19 janeiro 2006

Sit around! Sit around!

Rocky Marsiano

Rocky Marsiano
Bicaense, Lisboa
18 de Janeiro

Por razões diversas que não importa aqui enumerar, já há tempo considerável que de alguma forma me desliguei dessa coisa que, para milhares de pessoas, basta referir como "a noite". Essa noite, a das tertúlias mais ou menos inconsequentes, deu lugar a outro tipo de noites, mais privadas e simultaneamente mais consentâneas com a falta de paciência para uma porrada de situações que decorrem "na noite". Terei sido, portanto, no passado serão um absoluto forasteiro no Bicaense. Talvez seja suficiente dizer que, no espaço onde actuou o combo de Rocky Marsiano, não entrava desde o tempo em que lá se jantava.

Ora, como se sabe, Rocky Marsiano e o seu soberbo "The Pyramid Sessions" são um projecto de hip hop, no caso de um hip hop de pendor jazzístico, com guitarra real e saxofone. Pelo menos para mim, aquilo é hip hop. Por isso mesmo, muito me espanta que o Bicaense parecesse, ao longo de coisa de hora e meia, um workshop de música, com assistência dividida entre sofás e o chão, como se quem ali estivesse a actuar fosse um qualquer cantautor de barbas descoberto por Devendra Banhart. Não entendo e, muito provavelmente, não quero entender.

No final do espectáculo, D-Mars (identidade habitual de Rocky Marsiano) dizia-me que este concerto havia corrido melhor do que qualquer outro porque, acima de tudo, foi mais solto. Precisamente. Nada como o próprio artista para descrever aquilo que acaba de fazer. Imaginar-se-ia que, de uma mesa onde D-Mars controlava a sua estimada MPC e DJ Ride fazia o possível e o impossível na magistral arte do turntablism, emanaria aquilo que pontualmente poderia ser descrito como free jazz? Não, de todo. Mas foi precisamente isso que aconteceu, e não apenas nos encores exigidos, muito por via do cálido saxofone de Rodrigo Amado e da guitarra de André Fernandes, espécie de liquidificadora que trouxe para a função uma dimensão por vezes cósmica.

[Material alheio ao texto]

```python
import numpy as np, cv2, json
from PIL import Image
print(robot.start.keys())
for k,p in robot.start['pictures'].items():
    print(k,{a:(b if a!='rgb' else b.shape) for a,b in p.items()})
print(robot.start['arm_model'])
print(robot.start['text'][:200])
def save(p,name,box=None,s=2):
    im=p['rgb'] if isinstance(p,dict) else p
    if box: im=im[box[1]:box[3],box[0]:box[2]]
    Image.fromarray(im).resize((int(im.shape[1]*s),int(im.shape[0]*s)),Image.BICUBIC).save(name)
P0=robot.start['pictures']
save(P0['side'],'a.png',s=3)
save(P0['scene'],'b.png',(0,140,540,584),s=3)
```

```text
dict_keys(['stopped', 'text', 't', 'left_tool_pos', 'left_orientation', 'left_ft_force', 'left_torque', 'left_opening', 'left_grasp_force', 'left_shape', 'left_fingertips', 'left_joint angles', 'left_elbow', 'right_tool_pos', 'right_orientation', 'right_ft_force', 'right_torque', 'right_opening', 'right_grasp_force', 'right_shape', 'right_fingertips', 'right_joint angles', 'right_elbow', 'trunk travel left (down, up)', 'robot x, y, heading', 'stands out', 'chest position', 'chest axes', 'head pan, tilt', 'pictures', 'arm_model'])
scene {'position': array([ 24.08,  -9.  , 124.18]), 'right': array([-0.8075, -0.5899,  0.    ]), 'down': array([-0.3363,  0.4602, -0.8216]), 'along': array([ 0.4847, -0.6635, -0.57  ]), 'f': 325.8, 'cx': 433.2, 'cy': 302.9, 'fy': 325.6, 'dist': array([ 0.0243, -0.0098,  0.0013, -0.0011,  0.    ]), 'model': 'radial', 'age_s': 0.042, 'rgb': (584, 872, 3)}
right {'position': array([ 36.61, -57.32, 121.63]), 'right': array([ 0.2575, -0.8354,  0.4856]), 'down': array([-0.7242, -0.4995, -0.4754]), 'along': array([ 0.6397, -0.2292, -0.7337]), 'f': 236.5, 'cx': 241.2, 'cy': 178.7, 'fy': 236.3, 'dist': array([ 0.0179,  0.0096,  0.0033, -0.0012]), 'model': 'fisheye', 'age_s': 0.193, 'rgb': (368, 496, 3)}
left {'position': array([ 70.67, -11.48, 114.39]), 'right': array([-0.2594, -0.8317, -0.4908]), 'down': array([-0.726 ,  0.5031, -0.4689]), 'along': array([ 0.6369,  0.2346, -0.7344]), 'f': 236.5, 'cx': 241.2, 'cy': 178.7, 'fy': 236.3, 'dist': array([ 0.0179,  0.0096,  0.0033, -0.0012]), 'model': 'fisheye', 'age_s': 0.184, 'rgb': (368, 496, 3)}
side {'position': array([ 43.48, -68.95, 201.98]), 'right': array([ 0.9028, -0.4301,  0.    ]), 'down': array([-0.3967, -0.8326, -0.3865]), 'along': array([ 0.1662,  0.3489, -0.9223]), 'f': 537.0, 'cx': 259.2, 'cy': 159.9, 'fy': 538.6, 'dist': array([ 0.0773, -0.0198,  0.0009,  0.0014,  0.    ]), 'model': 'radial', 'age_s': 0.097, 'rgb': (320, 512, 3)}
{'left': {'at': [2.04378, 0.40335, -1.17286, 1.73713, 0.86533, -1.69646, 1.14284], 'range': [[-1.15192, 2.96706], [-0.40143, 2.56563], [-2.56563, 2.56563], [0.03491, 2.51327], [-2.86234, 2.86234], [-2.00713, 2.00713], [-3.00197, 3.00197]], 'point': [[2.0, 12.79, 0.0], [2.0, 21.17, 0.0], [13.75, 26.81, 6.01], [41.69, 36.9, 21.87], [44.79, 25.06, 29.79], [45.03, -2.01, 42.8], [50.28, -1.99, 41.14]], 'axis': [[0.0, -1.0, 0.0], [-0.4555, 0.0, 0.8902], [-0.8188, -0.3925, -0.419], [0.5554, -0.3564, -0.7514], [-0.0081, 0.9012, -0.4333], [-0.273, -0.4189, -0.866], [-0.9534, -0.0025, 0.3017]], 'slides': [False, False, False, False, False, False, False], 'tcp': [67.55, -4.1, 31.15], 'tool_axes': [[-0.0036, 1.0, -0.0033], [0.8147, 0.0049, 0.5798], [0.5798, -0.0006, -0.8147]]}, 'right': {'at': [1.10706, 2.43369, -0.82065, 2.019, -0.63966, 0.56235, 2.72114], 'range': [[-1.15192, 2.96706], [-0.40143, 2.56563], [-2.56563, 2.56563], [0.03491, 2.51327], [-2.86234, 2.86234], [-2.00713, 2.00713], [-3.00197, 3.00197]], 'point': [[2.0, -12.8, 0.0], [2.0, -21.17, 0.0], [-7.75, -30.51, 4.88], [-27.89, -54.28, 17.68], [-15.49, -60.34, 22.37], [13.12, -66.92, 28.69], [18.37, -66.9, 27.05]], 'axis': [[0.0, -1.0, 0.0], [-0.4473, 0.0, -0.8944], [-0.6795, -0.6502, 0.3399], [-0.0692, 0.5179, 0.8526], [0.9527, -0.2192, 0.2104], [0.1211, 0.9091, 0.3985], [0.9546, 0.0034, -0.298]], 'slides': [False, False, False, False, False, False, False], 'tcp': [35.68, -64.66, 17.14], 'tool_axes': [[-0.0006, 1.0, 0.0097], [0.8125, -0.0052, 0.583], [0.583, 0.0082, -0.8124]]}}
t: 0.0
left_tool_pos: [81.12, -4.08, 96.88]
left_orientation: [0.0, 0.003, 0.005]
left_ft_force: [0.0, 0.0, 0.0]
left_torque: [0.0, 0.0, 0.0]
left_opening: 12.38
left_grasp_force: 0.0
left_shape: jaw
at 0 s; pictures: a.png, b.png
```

D-Mars, já se sabe, é rei na arte de manejar uma MPC, esse lendário objecto com que a Akai constribuiu para numerosos discos de hip hop de todo o mundo e de toda a História. A revelação, pelo menos para este humilde escriba, veio das mãos de DJ Ride, jovem ligado ao Office, nas Caldas da Rainha, e já elemento da lista dos maiores turntablists portugueses, nem que para isso bastasse tê-lo visto e ouvido na noite que passou. Mão direita no prato e no vinil, mão esquerda no crossfader da mesa que o acompanha, tem técnica(s) para dar e vender, agindo mesmo como instrumentista quando, por exemplo, em plena sessão alterna no mesmo tema com uma destreza impressionante entre as 33 e as 45 rotações. Como se nada fosse, tranquilamente, em nome da música comandada por D-Mars.

Se "The Pyramid Sessions" é já de si uma experiência de deleite absoluto, ao vivo Rocky Marsiano assume complexidade maior e sente-se-lhe a vontade de interagir com instrumentos reais ao mesmo tempo que o vemos disparar os samples armazenados na memória da MPC. E se isto ainda não está perfeitamente alinhado, oleado e em piloto automático, não sei se alguma vez deveria estar, tamanha a delícia da imprevisibilidade que acompanha os beats de D-Mars, que vão do hip hop de pendor mais clássico às melodias dolentes de um DJ Shadow, passando por algo que na génese seria um dancehall não desdenhado por Sean Paul.

Rocky Marsiano, ao vivo, é uma experiência em maturação galopante que, garanto eu, no ano que corre deve ser levado a palcos e públicos maiores, já que esta é uma linguagem que, em simultâneo, as pessoas (à falta de melhor termo, use-se este) questionam e apreciam sobremaneira. "The Pyramid Sessions" é o que é. Ao vivo, fazem como que uma longa jam session emtrecortada por aplausos entusiasmados.

Mas isto pode ser do meu ouvido, que é um 1 pouco mouco.